Two Russian-émigré scientists at the University of Manchester, Andrei Geim and Kostya Novoselov, were playing about with flakes of carbon graphite in an attempt to investigate its electrical properties when they decided to see if they could make thinner flakes with the help of sticky Scotch tape.
The creation of graphene, a wonder material promises to transform the future.
When the two scientists won their joint Nobel prize in physics in 2010 for their ground-breaking experiments, the Nobel committee made a point of citing the “playfulness” that was one of the hallmarks of the way they have worked together.
The original idea of working with graphite was to see if it could be used as a transistor, the fundamental switching device at the heart of computing.
Graphene, a The creation of graphene, a wonder material that promises to transform the future, is a superlative material. It is the thinnest and strongest substance known to science – about 100 times stronger than steel by weight. A square metre of graphene, a thousand times thinner than paper, made into a hammock would be strong enough to cradle a 4kg cat, but weigh no more than one of its whiskers. It is a good conductor of electricity, is stretchable and yet is almost transparent. It conducts heat better than any other known substance. It acts as a barrier to the smallest atom of gas – helium – and yet allows water vapour to pass through.
“And then on top of that there are other excitements such as the very unusual electronic properties that we’ve never come across before. Then there are the unusual optical properties, chemical properties and many more.
“We have a really unique opportunity here in that quite a few unusual properties are combined in one material; the strongest, the most flexible, the most stretchable, the most conductive, optically transparent and something which is a good gas barrier. So you can invent quite a few new applications that were not possible before,” he adds.
The potential uses for graphene appear almost limitless. They range from new types of flexible electronics that could be worn on clothes or folded up into a pocket, to a new generation of very small computers, hyper-efficient solar panels and super-fast mobile phones. Yet at the heart of graphene is a honeycomb structure of carbon atoms – described as “atomic chickenwire”. Carbon is the basic element of life, which means that graphene could be the focus of a new industrial revolution based on electronic components that are biodegradable and sustainable.

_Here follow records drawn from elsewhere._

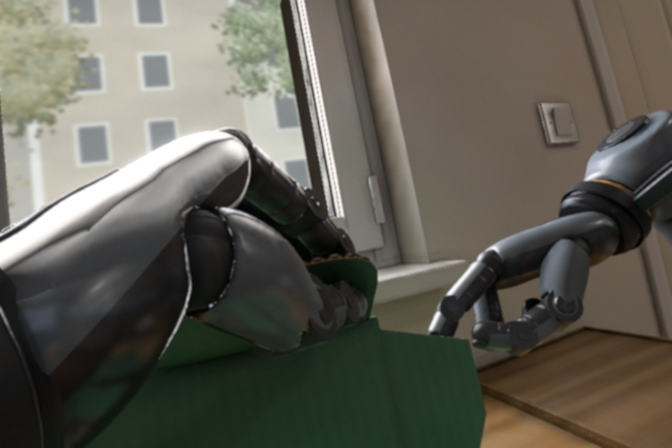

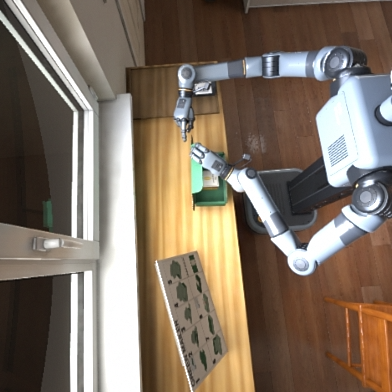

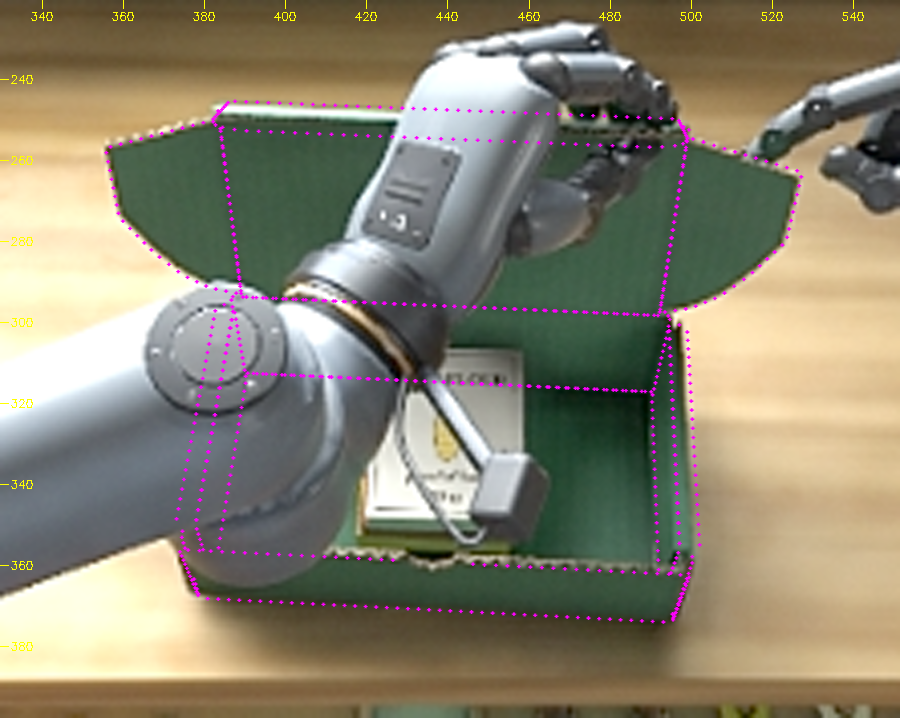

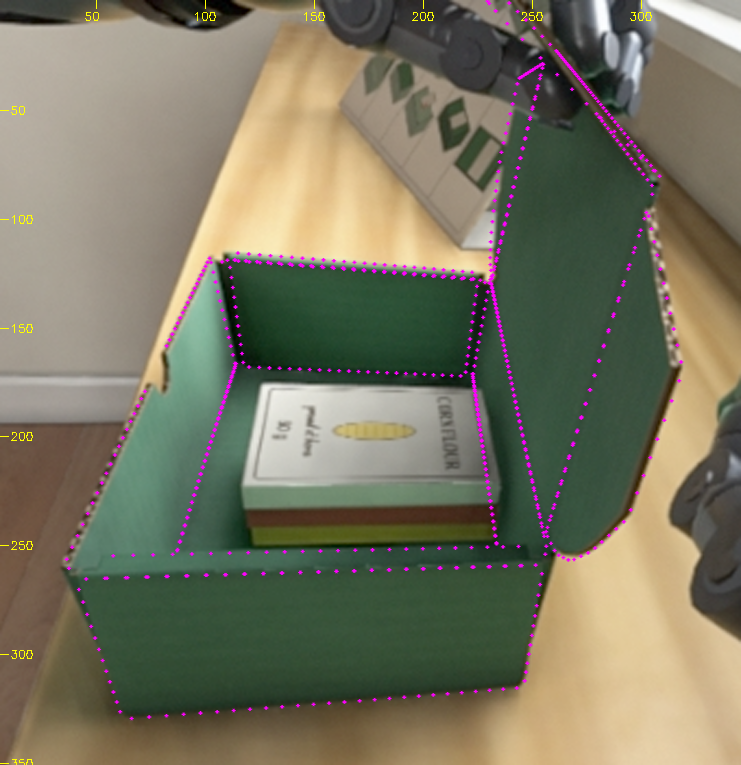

If there was ever a building material for a new, green economy, graphene could be it. As a result, the UK Government has actively supported a new National Graphene Institute (NGI) in Manchester, which will be completed by 2015 at the cost of £61m, of which £38m is coming from government research councils.
Wonder stuff: uses for graphene
Graphene could be used to desalinate seawater to make it drinkable. Scientists believe that passing seawater through graphene’s tiny pores, the crystal lattice could let water molecules through, while blocking out the atoms that make salt. Using a graphene filter, Lockheed hopes to transform salt water into drinking water by the end of the year.
Being both transparent and conductive, graphene could be perfect for the new generation of smartphones. Samsung are among the consumer electronics companies that are developing touchscreen interfaces.
It is hoped that graphene can replace silicon chips. Electronics firms are testing graphene in numerous electrical devices. IBM has already piloted computers that use the material to achieve the record-setting speed of 100GHz.
Satellites, planes and cars
Graphene has properties that provide light but super-strong composite materials for next-generation satellites, planes and cars. The new form of carbon could further reduce aircraft weight, subsequently cutting the burning of fuel and dumping of carbon in the atmosphere.
Scientists believe that graphene’s flexible nature may prove the ideal building material, with the trick being to incorporate it into a matrix like a polymer or a metal, where the load is borne by the graphene layer.
Graphene repels water and is highly conductive. This combination keeps steel from coming into contact with water and delays the electrochemical reactions that oxidize iron. New York scientists designed a polymer coating containing this form of carbon and found that it protected steel from rusting for up to a month.
Graphene foam can pick up small concentrations of the nitrates and ammonia found in explosives. A postage-size sensor developed in the US could soon be mandatory for bomb squads. Australian researchers found adding an equal amount of graphene and carbon nanotubes to a polymer produced a super-strong fibre that could be spun into fabric used to make bulletproof vests.
Graphene oxide can absorb radioactive waste. Researchers at Rice University and Lomonosov Moscow State University found that tiny bits of graphene oxide bind to radioactive contaminants, transforming them into large extractable clumps. This could help after nuclear accidents like the Fukushima disaster.